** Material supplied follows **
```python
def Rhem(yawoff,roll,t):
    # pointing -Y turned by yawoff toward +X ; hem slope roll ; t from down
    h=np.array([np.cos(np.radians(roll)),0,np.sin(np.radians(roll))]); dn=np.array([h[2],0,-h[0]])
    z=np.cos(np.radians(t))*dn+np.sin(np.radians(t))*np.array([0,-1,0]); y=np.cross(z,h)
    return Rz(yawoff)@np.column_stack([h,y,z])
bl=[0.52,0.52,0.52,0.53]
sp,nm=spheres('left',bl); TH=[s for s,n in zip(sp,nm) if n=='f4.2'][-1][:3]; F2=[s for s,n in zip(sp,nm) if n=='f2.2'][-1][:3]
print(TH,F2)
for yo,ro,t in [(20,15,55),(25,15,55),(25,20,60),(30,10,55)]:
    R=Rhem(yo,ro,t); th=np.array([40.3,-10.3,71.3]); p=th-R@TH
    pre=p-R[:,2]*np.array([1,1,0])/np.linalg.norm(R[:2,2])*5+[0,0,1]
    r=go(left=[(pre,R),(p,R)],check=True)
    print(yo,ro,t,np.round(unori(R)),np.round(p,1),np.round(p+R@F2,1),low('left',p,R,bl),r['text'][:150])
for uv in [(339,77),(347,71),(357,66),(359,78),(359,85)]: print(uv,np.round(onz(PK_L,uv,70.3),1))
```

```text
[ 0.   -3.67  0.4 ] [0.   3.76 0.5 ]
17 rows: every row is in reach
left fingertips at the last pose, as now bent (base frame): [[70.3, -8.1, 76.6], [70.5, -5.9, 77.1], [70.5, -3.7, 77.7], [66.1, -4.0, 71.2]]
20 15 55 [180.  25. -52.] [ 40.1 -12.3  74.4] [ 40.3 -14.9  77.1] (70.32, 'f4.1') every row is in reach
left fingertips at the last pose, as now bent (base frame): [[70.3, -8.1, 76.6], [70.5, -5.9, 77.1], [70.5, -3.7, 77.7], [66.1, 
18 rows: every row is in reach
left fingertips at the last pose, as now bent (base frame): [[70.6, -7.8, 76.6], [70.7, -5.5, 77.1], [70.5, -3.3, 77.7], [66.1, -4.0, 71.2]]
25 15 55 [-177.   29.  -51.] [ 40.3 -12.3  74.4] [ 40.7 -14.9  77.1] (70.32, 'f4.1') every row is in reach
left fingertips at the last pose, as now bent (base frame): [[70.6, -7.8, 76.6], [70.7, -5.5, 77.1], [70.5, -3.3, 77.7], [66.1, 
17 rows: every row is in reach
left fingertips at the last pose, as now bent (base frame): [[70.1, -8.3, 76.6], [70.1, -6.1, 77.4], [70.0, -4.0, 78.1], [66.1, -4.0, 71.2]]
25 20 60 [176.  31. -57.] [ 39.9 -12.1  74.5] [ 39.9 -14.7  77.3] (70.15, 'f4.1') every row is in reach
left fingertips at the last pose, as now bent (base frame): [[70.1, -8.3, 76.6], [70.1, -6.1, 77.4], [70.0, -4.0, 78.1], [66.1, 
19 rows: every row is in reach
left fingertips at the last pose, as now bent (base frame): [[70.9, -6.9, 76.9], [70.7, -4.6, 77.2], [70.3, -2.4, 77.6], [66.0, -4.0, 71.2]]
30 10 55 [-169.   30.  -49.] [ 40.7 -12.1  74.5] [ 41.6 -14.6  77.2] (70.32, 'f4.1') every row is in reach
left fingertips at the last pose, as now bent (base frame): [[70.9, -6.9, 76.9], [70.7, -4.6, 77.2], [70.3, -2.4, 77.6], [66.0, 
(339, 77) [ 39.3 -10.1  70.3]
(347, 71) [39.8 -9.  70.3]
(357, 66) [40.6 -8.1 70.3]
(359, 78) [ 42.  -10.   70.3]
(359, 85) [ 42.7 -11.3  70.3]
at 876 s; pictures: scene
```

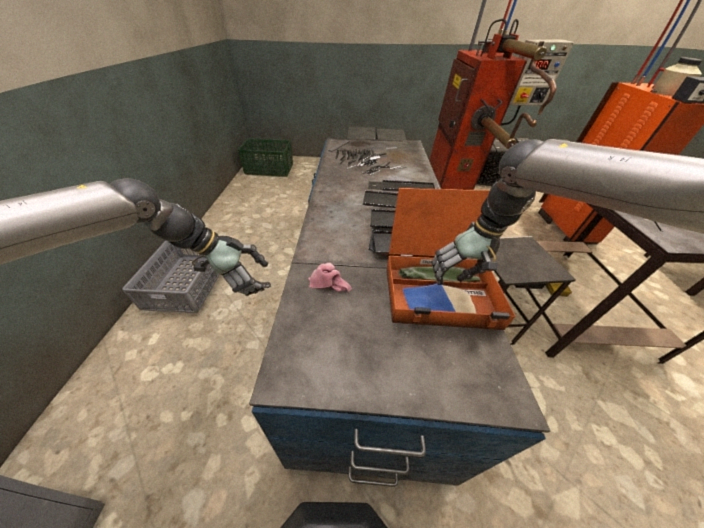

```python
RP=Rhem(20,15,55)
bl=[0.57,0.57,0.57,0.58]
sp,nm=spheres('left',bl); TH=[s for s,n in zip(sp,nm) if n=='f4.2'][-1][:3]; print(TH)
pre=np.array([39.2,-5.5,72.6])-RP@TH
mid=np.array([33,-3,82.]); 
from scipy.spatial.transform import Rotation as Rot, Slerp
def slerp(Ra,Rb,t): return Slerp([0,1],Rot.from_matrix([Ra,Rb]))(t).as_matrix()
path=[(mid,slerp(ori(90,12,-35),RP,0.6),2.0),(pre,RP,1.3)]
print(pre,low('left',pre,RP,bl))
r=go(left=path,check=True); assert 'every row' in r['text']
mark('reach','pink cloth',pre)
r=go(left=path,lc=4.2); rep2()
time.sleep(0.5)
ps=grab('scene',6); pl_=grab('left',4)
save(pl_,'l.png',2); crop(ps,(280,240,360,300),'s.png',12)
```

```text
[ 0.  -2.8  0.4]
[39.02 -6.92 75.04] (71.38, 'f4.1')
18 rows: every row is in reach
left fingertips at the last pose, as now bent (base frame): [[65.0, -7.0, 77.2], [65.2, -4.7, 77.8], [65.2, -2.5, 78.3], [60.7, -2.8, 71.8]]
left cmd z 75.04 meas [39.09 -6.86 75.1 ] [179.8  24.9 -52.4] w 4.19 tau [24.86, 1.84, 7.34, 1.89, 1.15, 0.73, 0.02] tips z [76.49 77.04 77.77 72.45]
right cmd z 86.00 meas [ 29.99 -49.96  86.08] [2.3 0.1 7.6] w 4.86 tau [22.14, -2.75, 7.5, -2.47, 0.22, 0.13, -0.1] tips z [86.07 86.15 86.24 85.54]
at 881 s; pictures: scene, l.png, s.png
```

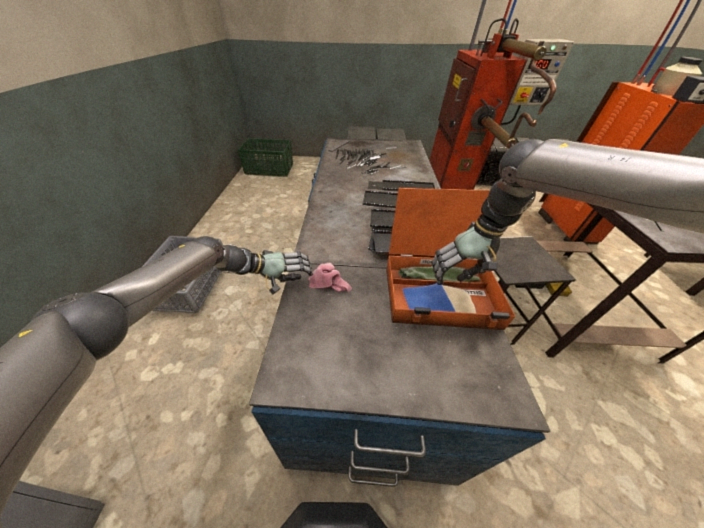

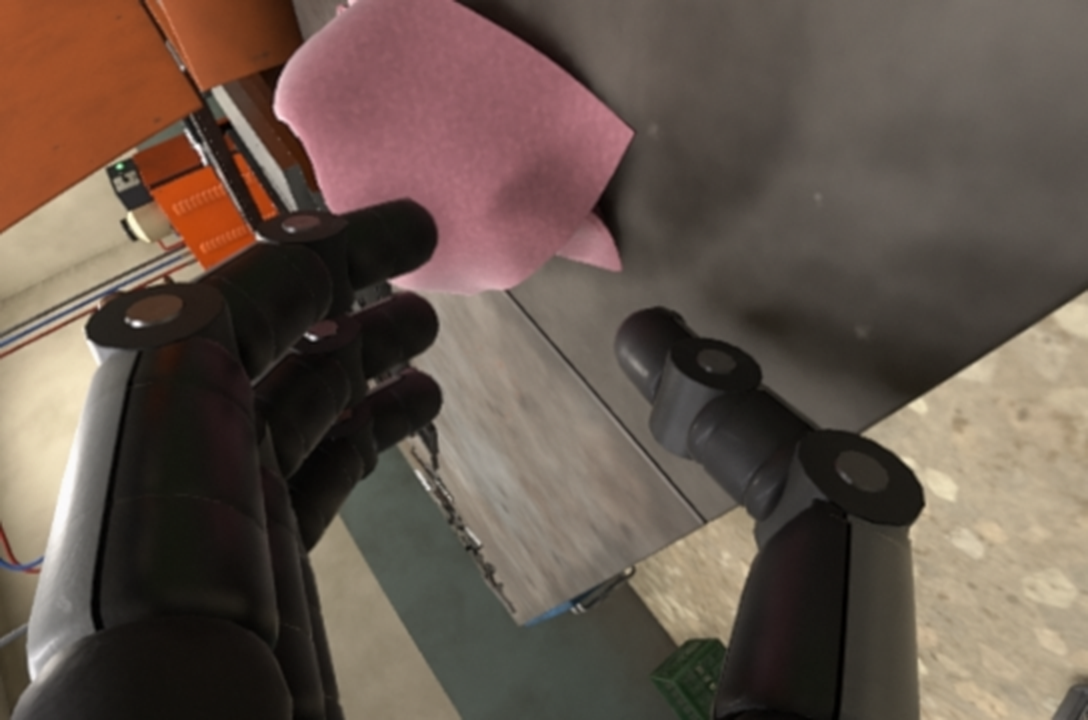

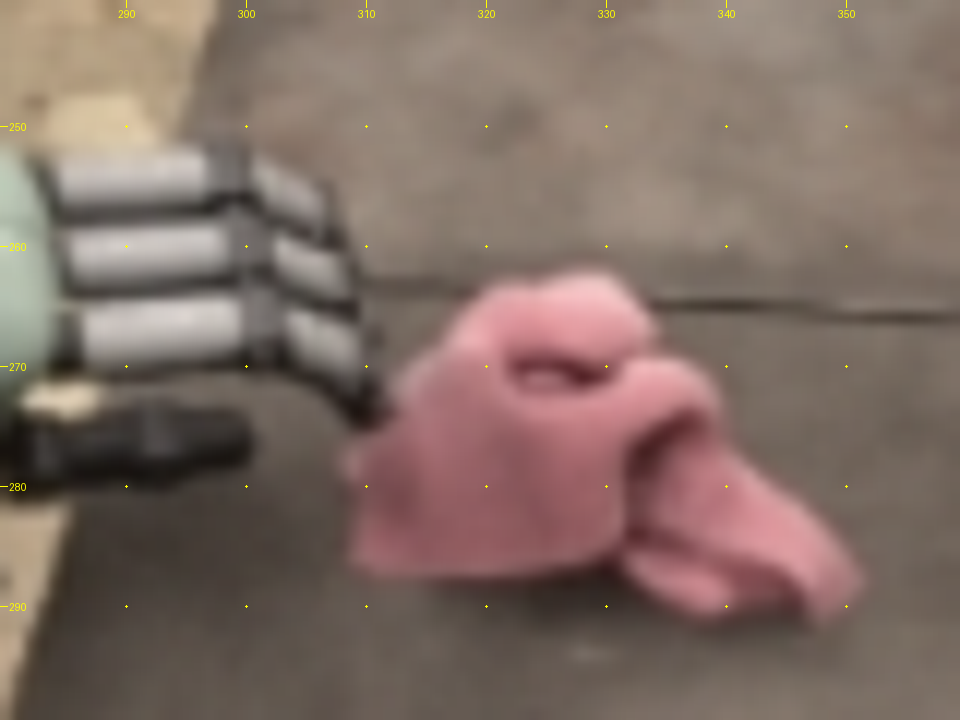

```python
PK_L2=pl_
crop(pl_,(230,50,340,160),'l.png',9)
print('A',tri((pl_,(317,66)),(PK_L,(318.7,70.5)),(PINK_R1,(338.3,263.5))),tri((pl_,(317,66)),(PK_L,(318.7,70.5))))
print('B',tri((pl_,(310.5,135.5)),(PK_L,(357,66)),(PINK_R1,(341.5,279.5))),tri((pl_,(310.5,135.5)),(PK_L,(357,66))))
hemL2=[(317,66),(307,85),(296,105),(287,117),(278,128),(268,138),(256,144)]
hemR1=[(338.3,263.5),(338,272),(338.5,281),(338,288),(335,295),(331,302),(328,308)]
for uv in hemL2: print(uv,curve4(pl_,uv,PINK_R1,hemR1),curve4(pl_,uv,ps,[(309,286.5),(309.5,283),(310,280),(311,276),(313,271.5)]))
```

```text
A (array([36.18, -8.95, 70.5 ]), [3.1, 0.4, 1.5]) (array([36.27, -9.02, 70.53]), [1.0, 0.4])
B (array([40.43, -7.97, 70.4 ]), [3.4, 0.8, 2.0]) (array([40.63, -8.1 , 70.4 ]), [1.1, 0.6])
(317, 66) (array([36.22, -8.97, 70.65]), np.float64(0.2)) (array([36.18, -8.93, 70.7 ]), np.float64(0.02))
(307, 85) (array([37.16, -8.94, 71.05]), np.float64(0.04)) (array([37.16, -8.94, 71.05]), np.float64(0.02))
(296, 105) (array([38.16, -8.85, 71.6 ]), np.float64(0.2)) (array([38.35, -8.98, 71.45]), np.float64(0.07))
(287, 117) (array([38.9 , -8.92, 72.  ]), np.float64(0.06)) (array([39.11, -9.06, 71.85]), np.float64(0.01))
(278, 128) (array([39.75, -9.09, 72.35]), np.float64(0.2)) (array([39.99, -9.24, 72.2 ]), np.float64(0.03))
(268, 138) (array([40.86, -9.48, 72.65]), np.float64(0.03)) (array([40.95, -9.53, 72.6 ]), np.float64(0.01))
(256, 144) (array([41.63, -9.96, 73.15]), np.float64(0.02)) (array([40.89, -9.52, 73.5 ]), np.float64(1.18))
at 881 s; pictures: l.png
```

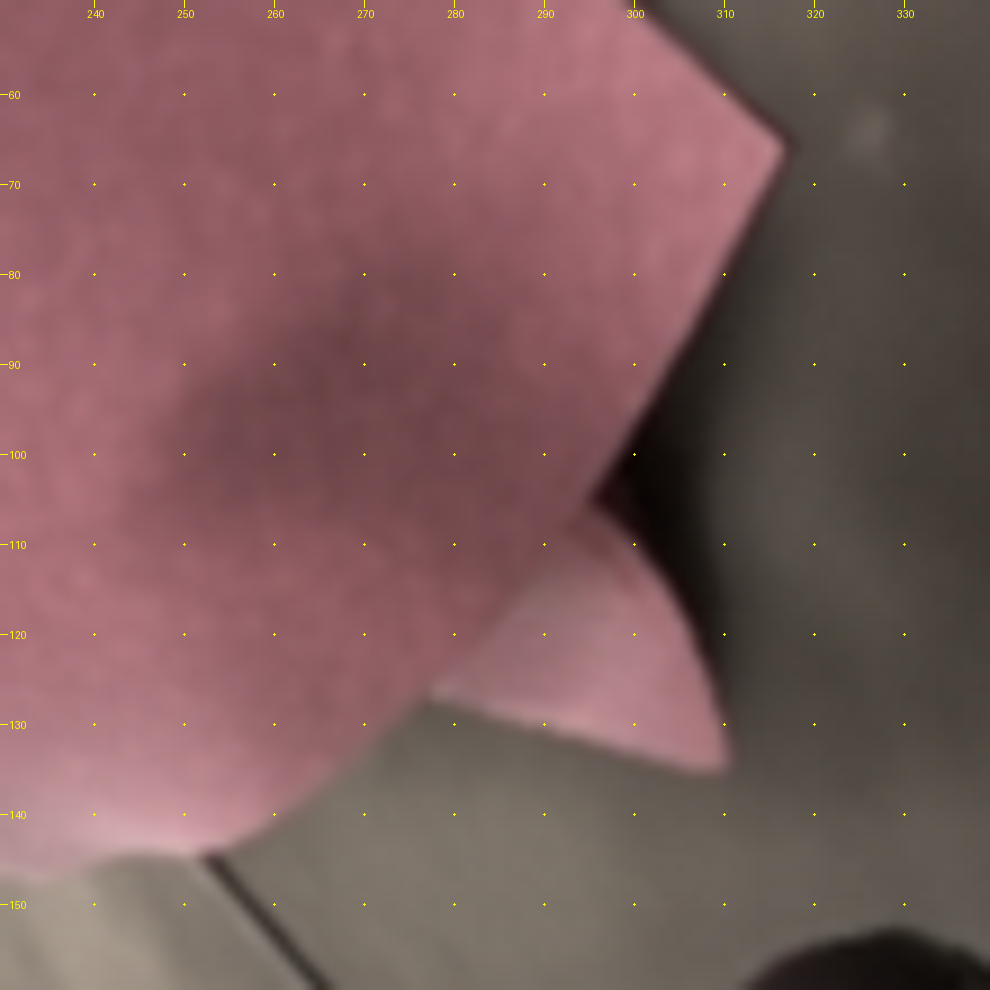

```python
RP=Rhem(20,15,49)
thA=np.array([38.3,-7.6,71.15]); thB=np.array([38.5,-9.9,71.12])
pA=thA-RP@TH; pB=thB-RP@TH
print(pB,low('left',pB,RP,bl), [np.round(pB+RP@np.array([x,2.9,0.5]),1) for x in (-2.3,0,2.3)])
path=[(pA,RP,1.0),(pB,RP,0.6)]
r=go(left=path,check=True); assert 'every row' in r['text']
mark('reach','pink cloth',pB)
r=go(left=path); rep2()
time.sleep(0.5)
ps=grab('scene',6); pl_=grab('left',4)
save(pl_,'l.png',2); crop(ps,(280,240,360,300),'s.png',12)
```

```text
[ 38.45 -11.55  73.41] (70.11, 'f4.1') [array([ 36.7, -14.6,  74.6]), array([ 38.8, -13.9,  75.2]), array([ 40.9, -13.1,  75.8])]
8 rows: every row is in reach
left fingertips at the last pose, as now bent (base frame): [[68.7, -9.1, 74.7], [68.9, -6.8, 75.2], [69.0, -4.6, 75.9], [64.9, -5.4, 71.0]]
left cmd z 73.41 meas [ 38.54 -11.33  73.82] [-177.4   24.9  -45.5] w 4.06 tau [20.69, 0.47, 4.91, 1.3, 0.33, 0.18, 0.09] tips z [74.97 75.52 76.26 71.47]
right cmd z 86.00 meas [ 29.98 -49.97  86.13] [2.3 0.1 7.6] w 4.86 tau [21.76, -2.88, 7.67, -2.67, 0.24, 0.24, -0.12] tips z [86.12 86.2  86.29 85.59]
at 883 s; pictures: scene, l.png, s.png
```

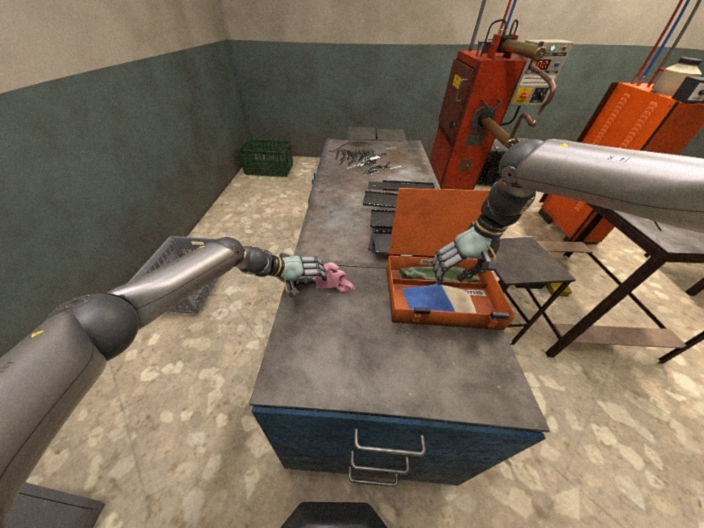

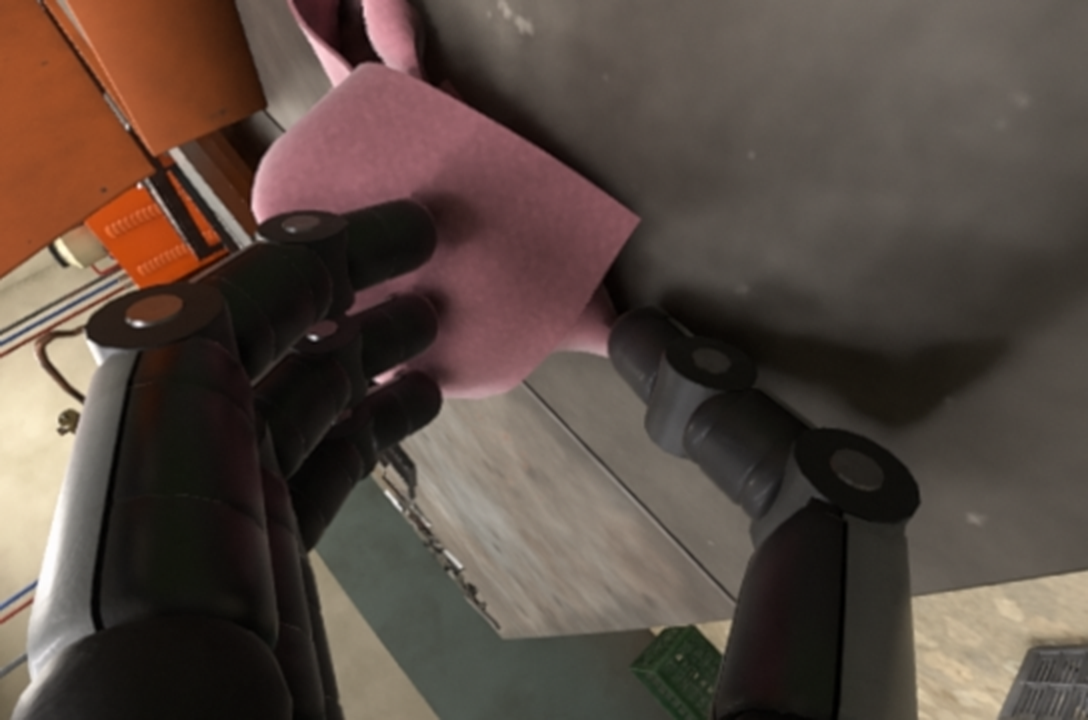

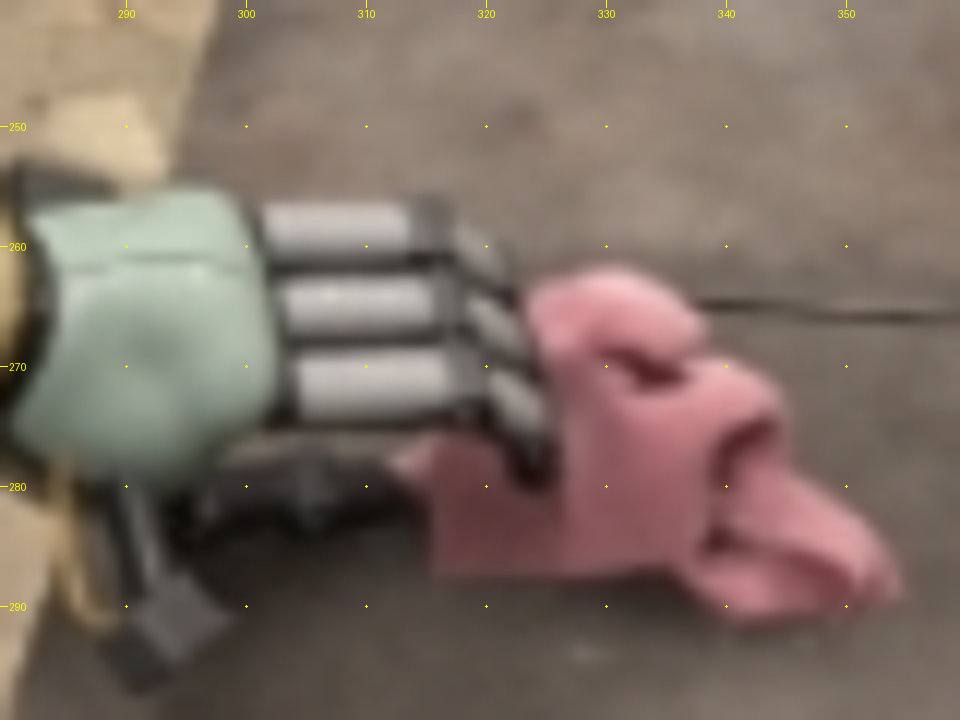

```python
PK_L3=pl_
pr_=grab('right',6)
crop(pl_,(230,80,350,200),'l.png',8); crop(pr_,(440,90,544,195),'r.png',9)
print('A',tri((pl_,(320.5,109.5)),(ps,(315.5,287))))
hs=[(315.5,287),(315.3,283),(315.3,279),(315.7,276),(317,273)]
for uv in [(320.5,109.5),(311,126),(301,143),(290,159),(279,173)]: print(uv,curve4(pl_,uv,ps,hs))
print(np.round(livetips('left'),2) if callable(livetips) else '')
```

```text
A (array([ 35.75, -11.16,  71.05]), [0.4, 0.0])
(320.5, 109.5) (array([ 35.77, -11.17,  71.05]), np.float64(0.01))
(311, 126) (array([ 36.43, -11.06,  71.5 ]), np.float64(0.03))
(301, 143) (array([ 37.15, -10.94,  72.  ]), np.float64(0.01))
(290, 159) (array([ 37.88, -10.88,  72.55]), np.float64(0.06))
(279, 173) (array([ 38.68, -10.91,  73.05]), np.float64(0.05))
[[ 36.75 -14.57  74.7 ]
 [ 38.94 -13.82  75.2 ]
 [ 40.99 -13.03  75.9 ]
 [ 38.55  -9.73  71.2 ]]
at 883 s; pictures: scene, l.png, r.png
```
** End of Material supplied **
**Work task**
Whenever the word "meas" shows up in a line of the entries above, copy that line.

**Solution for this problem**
left cmd z 75.04 meas [39.09 -6.86 75.1 ] [179.8  24.9 -52.4] w 4.19 tau [24.86, 1.84, 7.34, 1.89, 1.15, 0.73, 0.02] tips z [76.49 77.04 77.77 72.45]
right cmd z 86.00 meas [ 29.99 -49.96  86.08] [2.3 0.1 7.6] w 4.86 tau [22.14, -2.75, 7.5, -2.47, 0.22, 0.13, -0.1] tips z [86.07 86.15 86.24 85.54]
left cmd z 73.41 meas [ 38.54 -11.33  73.82] [-177.4   24.9  -45.5] w 4.06 tau [20.69, 0.47, 4.91, 1.3, 0.33, 0.18, 0.09] tips z [74.97 75.52 76.26 71.47]
right cmd z 86.00 meas [ 29.98 -49.97  86.13] [2.3 0.1 7.6] w 4.86 tau [21.76, -2.88, 7.67, -2.67, 0.24, 0.24, -0.12] tips z [86.12 86.2  86.29 85.59]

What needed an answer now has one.